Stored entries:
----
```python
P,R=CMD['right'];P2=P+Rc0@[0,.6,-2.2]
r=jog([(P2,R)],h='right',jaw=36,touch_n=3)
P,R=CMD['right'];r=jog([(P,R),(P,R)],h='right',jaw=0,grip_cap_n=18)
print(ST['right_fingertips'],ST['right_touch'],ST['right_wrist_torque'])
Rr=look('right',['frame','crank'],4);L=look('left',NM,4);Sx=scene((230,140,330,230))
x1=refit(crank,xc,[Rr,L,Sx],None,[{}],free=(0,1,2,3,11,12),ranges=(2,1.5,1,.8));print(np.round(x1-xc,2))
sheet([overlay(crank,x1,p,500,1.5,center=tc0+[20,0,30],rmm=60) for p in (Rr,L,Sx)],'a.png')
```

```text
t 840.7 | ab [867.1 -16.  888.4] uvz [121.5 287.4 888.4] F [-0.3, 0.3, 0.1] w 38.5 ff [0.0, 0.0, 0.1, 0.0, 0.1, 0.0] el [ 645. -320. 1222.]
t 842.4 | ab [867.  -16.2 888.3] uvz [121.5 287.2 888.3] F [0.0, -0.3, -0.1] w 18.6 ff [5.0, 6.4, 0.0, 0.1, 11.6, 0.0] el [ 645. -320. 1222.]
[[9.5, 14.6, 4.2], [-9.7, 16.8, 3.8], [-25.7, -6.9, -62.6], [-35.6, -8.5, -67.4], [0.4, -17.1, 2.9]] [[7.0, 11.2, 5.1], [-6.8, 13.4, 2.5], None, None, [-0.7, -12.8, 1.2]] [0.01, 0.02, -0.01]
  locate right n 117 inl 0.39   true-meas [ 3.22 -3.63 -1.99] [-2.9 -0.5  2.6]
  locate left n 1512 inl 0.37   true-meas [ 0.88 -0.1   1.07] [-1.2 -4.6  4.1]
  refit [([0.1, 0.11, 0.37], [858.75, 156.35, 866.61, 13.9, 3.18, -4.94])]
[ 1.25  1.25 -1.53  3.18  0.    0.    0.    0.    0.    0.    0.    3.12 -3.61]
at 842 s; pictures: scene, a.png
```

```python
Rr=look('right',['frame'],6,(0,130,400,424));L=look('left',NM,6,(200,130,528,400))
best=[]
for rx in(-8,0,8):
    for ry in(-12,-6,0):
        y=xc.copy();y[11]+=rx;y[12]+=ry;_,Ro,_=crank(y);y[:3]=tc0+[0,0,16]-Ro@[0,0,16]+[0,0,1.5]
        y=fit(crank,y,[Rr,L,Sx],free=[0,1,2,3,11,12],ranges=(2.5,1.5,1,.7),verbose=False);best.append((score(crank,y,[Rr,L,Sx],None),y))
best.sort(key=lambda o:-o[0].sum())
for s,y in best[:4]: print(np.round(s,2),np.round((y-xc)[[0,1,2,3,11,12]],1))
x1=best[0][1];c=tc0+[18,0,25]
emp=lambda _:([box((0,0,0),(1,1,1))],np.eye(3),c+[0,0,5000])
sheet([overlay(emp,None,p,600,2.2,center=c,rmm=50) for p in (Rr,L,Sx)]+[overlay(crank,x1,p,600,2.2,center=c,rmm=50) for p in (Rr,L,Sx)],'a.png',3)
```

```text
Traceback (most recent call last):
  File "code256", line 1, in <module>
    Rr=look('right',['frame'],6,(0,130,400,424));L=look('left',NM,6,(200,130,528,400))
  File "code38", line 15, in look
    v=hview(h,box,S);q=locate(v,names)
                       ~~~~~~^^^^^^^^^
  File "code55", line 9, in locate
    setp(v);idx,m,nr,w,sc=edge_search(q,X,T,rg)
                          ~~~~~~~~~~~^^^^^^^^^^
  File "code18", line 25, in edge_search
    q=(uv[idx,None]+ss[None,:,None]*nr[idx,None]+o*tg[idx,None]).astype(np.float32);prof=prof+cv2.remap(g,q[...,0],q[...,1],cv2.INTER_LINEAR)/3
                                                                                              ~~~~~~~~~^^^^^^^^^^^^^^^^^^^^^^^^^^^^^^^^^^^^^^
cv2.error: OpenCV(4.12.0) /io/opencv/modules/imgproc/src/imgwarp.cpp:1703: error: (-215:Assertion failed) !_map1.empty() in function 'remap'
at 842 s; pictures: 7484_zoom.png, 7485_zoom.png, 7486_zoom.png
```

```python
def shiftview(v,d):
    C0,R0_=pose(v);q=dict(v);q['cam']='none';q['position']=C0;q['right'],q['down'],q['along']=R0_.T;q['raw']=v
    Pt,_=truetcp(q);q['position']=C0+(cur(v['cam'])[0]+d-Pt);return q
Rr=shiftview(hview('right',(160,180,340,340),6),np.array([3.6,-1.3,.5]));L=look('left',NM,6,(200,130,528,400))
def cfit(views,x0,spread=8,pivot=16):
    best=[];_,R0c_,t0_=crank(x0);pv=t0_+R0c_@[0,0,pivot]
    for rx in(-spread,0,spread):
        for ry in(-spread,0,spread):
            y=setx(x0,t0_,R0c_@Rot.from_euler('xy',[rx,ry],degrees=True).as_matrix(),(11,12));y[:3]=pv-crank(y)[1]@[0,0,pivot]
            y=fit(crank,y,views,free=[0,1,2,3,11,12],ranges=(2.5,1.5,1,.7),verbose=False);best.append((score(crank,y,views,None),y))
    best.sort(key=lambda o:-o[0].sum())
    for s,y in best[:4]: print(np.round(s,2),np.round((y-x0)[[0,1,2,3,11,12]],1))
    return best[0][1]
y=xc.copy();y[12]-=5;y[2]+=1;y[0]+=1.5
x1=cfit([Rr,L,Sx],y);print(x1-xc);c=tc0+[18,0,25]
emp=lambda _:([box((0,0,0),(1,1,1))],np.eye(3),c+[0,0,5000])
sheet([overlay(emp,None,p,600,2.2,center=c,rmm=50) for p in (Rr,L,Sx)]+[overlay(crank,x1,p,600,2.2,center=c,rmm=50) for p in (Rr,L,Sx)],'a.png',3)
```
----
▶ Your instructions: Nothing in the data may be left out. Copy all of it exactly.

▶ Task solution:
```python
P,R=CMD['right'];P2=P+Rc0@[0,.6,-2.2]
r=jog([(P2,R)],h='right',jaw=36,touch_n=3)
P,R=CMD['right'];r=jog([(P,R),(P,R)],h='right',jaw=0,grip_cap_n=18)
print(ST['right_fingertips'],ST['right_touch'],ST['right_wrist_torque'])
Rr=look('right',['frame','crank'],4);L=look('left',NM,4);Sx=scene((230,140,330,230))
x1=refit(crank,xc,[Rr,L,Sx],None,[{}],free=(0,1,2,3,11,12),ranges=(2,1.5,1,.8));print(np.round(x1-xc,2))
sheet([overlay(crank,x1,p,500,1.5,center=tc0+[20,0,30],rmm=60) for p in (Rr,L,Sx)],'a.png')
```

```text
t 840.7 | ab [867.1 -16.  888.4] uvz [121.5 287.4 888.4] F [-0.3, 0.3, 0.1] w 38.5 ff [0.0, 0.0, 0.1, 0.0, 0.1, 0.0] el [ 645. -320. 1222.]
t 842.4 | ab [867.  -16.2 888.3] uvz [121.5 287.2 888.3] F [0.0, -0.3, -0.1] w 18.6 ff [5.0, 6.4, 0.0, 0.1, 11.6, 0.0] el [ 645. -320. 1222.]
[[9.5, 14.6, 4.2], [-9.7, 16.8, 3.8], [-25.7, -6.9, -62.6], [-35.6, -8.5, -67.4], [0.4, -17.1, 2.9]] [[7.0, 11.2, 5.1], [-6.8, 13.4, 2.5], None, None, [-0.7, -12.8, 1.2]] [0.01, 0.02, -0.01]
  locate right n 117 inl 0.39   true-meas [ 3.22 -3.63 -1.99] [-2.9 -0.5  2.6]
  locate left n 1512 inl 0.37   true-meas [ 0.88 -0.1   1.07] [-1.2 -4.6  4.1]
  refit [([0.1, 0.11, 0.37], [858.75, 156.35, 866.61, 13.9, 3.18, -4.94])]
[ 1.25  1.25 -1.53  3.18  0.    0.    0.    0.    0.    0.    0.    3.12 -3.61]
at 842 s; pictures: scene, a.png
```

```python
Rr=look('right',['frame'],6,(0,130,400,424));L=look('left',NM,6,(200,130,528,400))
best=[]
for rx in(-8,0,8):
    for ry in(-12,-6,0):
        y=xc.copy();y[11]+=rx;y[12]+=ry;_,Ro,_=crank(y);y[:3]=tc0+[0,0,16]-Ro@[0,0,16]+[0,0,1.5]
        y=fit(crank,y,[Rr,L,Sx],free=[0,1,2,3,11,12],ranges=(2.5,1.5,1,.7),verbose=False);best.append((score(crank,y,[Rr,L,Sx],None),y))
best.sort(key=lambda o:-o[0].sum())
for s,y in best[:4]: print(np.round(s,2),np.round((y-xc)[[0,1,2,3,11,12]],1))
x1=best[0][1];c=tc0+[18,0,25]
emp=lambda _:([box((0,0,0),(1,1,1))],np.eye(3),c+[0,0,5000])
sheet([overlay(emp,None,p,600,2.2,center=c,rmm=50) for p in (Rr,L,Sx)]+[overlay(crank,x1,p,600,2.2,center=c,rmm=50) for p in (Rr,L,Sx)],'a.png',3)
```

```text
Traceback (most recent call last):
  File "code256", line 1, in <module>
    Rr=look('right',['frame'],6,(0,130,400,424));L=look('left',NM,6,(200,130,528,400))
  File "code38", line 15, in look
    v=hview(h,box,S);q=locate(v,names)
                       ~~~~~~^^^^^^^^^
  File "code55", line 9, in locate
    setp(v);idx,m,nr,w,sc=edge_search(q,X,T,rg)
                          ~~~~~~~~~~~^^^^^^^^^^
  File "code18", line 25, in edge_search
    q=(uv[idx,None]+ss[None,:,None]*nr[idx,None]+o*tg[idx,None]).astype(np.float32);prof=prof+cv2.remap(g,q[...,0],q[...,1],cv2.INTER_LINEAR)/3
                                                                                              ~~~~~~~~~^^^^^^^^^^^^^^^^^^^^^^^^^^^^^^^^^^^^^^
cv2.error: OpenCV(4.12.0) /io/opencv/modules/imgproc/src/imgwarp.cpp:1703: error: (-215:Assertion failed) !_map1.empty() in function 'remap'
at 842 s; pictures: 7484_zoom.png, 7485_zoom.png, 7486_zoom.png
```

```python
def shiftview(v,d):
    C0,R0_=pose(v);q=dict(v);q['cam']='none';q['position']=C0;q['right'],q['down'],q['along']=R0_.T;q['raw']=v
    Pt,_=truetcp(q);q['position']=C0+(cur(v['cam'])[0]+d-Pt);return q
Rr=shiftview(hview('right',(160,180,340,340),6),np.array([3.6,-1.3,.5]));L=look('left',NM,6,(200,130,528,400))
def cfit(views,x0,spread=8,pivot=16):
    best=[];_,R0c_,t0_=crank(x0);pv=t0_+R0c_@[0,0,pivot]
    for rx in(-spread,0,spread):
        for ry in(-spread,0,spread):
            y=setx(x0,t0_,R0c_@Rot.from_euler('xy',[rx,ry],degrees=True).as_matrix(),(11,12));y[:3]=pv-crank(y)[1]@[0,0,pivot]
            y=fit(crank,y,views,free=[0,1,2,3,11,12],ranges=(2.5,1.5,1,.7),verbose=False);best.append((score(crank,y,views,None),y))
    best.sort(key=lambda o:-o[0].sum())
    for s,y in best[:4]: print(np.round(s,2),np.round((y-x0)[[0,1,2,3,11,12]],1))
    return best[0][1]
y=xc.copy();y[12]-=5;y[2]+=1;y[0]+=1.5
x1=cfit([Rr,L,Sx],y);print(x1-xc);c=tc0+[18,0,25]
emp=lambda _:([box((0,0,0),(1,1,1))],np.eye(3),c+[0,0,5000])
sheet([overlay(emp,None,p,600,2.2,center=c,rmm=50) for p in (Rr,L,Sx)]+[overlay(crank,x1,p,600,2.2,center=c,rmm=50) for p in (Rr,L,Sx)],'a.png',3)
```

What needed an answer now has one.